A pesar de que la suspensión de pagos está lejos del volumen de deuda de los grandes concursos que deja la crisis económica, en la banca quieren curarse en salud. Exigen que se establezcan mecanismos de control en favor de los acreedores a cambio de aceptar la quita. Entre las entidades atrapadas están Bankia, Popular, Abanca, Santander y BBVA.

Los plazos

De ese pool de acreedores ha salido la propuesta de crear una comisión de vigilancia similar a la que se creó para Pescanova que vele por los intereses de los bancos y que supervise las decisiones tomadas por la empresa. Entienden que Blusens seguirá necesitando financiación una vez cerrado el convenio para devolver la vitalidad a la compañía. La otra alternativa que se ha puesto sobre la mesa, con la misma finalidad, es que la banca tenga un sillón en el consejo de la tecnológica.
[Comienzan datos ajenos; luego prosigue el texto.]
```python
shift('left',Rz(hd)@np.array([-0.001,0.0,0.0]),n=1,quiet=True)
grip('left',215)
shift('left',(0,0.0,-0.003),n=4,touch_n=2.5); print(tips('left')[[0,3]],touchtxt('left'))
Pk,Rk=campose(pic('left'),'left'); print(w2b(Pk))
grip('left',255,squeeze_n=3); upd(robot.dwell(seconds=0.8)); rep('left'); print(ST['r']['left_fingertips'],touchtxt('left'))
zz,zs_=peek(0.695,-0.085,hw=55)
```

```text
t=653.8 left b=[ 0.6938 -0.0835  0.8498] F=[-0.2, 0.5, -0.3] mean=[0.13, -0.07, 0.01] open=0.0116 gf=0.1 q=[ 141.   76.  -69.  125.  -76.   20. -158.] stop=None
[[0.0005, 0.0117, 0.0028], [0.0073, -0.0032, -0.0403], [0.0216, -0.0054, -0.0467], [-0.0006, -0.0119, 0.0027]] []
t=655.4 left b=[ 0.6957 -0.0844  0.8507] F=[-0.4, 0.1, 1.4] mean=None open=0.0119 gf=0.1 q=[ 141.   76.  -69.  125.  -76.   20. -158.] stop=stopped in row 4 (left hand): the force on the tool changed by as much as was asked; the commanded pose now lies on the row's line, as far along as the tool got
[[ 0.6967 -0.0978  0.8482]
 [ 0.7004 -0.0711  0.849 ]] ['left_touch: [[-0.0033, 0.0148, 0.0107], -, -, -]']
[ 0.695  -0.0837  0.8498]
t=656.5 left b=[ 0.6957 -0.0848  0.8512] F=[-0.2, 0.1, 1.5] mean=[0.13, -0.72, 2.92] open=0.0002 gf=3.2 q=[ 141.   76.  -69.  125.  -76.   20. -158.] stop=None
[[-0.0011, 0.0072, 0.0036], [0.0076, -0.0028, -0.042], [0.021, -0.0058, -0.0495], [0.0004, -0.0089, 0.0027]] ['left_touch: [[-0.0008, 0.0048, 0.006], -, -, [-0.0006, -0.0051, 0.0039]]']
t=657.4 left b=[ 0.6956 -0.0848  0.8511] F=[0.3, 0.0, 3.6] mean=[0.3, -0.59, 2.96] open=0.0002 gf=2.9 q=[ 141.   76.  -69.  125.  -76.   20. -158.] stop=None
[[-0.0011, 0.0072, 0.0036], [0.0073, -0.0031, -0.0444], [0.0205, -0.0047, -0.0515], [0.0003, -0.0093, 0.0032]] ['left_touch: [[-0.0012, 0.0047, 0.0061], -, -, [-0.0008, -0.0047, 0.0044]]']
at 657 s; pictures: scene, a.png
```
En todo caso, todavía hay una parte de las entidades que considera excesivamente generosas las condiciones que pide Blusens, y que pasarían por tres años de carencia antes de comenzar a abonar la deuda, que se devolvería en diez años y de manera muy progresiva, pagando las mayores cuantías en los últimos ejercicios.

Pese a estas discrepancias, la liquidación es una posibilidad remota, pues se considera que la empresa es viable y que genera un enorme valor añadido. Pero la banca no está para aventuras y exigirá formas de control a una compañía que opera en un sector muy competitivo y que necesitará el grifo del crédito bien abierto para remontar el vuelo.